La idea de Kurti era poner la ciencia en la mente de un cocinero y convertir la cocina en un laboratorio. Existían tantas posibilidades de ingenuidad y descubrimiento en la comida. Kuri lo demostró en su conferencia cuando inyectó un pastel de carne con ron, con una jeringa hipodérmica, y después ablandó una costilla de cerdo con jugo fresco de piña, que contiene una enzima protoelítica llamada bromelina.

La influencia de este principio culinario científico se encuentra ahora en todas partes, en restaurantes, libros de cocina y en televisión. Y contrariamente a la creencia popular, fueron los científicos, los Kurtis de este mundo, y no los Ferran Adriàs, los que iniciaron esta tendencia.

En los 1970, Barham admite que “los hombres eran científicos, y las mujeres cocineras”. Pero la dinámica empezó a cambiar en los 1980 cuando la maestra de cocina, Elizabeth Thomas, de San Francisco, tuvo la idea de reunir a científicos y a chefs. Si Thomas tenía alguna duda sobre su receta, su marido, un físico, siempre le podía “dar respuestas”. Sugirió un seminario para “reunir a personas que pudieran entender estas cosas”, e invitó a Kurti como director. Esto se convirtió en el “Taller Internacional de Gastronomía Física y Molecular”, realizado en la ciudad siciliana de Erice en 1990, hasta que hace una década se hizo “tan grande y popular”, que se desbarató. (Kurti falleció en 1998).

En la actualidad, la mayor preocupación culinaria de Peter Barham se refiere a la psicología del gusto y el sabor: ¿hasta qué punto influye la complejidad de la comida en lo mucho que te gusta? Eso es lo que él y sus colegas en Copenhagen quieren descubrir. Ya se han conquistado otros retos, como el del suflé de Kurti que se resolvió hace 10 años. Cuando se enfrenta a un problema, dice Barham, “como científico me cuesta creer que no haya respuestas”.

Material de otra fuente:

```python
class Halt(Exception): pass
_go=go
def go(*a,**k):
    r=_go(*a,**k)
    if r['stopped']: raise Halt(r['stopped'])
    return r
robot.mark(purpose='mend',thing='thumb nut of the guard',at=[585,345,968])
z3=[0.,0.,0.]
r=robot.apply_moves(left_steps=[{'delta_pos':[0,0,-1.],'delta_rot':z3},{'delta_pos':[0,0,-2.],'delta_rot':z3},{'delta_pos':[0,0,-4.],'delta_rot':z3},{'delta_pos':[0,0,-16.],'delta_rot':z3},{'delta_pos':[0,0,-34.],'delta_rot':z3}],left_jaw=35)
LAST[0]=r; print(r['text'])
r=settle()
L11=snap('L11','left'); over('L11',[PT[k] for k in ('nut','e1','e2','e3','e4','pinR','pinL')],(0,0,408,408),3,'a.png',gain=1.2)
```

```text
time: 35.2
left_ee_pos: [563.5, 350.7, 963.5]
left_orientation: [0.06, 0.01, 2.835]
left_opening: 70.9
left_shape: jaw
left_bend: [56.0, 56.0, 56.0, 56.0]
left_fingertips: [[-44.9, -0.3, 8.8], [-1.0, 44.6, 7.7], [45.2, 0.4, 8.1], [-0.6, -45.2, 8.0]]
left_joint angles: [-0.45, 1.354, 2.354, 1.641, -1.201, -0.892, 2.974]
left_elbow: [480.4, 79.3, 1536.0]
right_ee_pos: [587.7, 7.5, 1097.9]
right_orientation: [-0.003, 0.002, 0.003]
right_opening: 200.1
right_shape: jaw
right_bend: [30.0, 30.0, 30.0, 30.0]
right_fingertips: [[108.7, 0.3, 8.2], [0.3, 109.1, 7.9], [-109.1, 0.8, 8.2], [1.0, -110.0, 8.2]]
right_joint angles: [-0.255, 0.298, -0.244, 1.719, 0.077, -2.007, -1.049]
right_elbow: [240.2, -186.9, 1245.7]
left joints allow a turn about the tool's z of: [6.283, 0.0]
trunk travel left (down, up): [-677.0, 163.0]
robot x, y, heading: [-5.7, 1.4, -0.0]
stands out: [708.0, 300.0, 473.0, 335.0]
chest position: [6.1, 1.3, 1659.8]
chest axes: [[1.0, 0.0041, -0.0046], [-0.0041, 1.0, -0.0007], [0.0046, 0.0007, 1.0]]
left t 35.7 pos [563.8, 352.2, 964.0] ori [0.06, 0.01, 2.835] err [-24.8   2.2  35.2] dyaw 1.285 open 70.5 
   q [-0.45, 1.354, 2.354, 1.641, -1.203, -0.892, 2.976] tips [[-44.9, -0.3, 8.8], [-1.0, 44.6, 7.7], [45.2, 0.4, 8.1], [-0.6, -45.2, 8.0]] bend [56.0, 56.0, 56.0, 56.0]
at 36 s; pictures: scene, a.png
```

“Consideremos un platillo simple, tocino y huevos, dice, tocino en rebanadas y un huevo frito. Supongamos que quiero hacerlo más divertido y entonces lo mezclo para hacer un suflé y tener diferentes texturas con los mismos ingredientes. O puedo hacer una tortilla de huevo con tocino, o helado. Pero definir complejidad es muy difícil. Sólo se puede decir que una cosa es más compleja que otra”.

De regreso en Bristol, el original regalo de la esposa de Barham ha provocado resultados inesperados. Después de la comida, Barham sirve un postre de caramelo que sale del refrigerador frío y suave, pero se endurece y calienta mientras lo saboreas. “Más diversión, ya que se derrite en tu boca, y se enfría”. ¿Por qué? “Simple física. Si tomas un líquido y lo vuelves sólido tiene que soltar calor. Empiezas con azúcar líquida y mientras la calientas en tu boca empezará a cristalizarse y se solidifica. Ahora disuelve ese cristal de azúcar sólida y vuelve a calentarla, y entonces toma el calor de tu boca y las enfría”, Barham hace una pausa, y vuelve a confirmar: “Física simple”.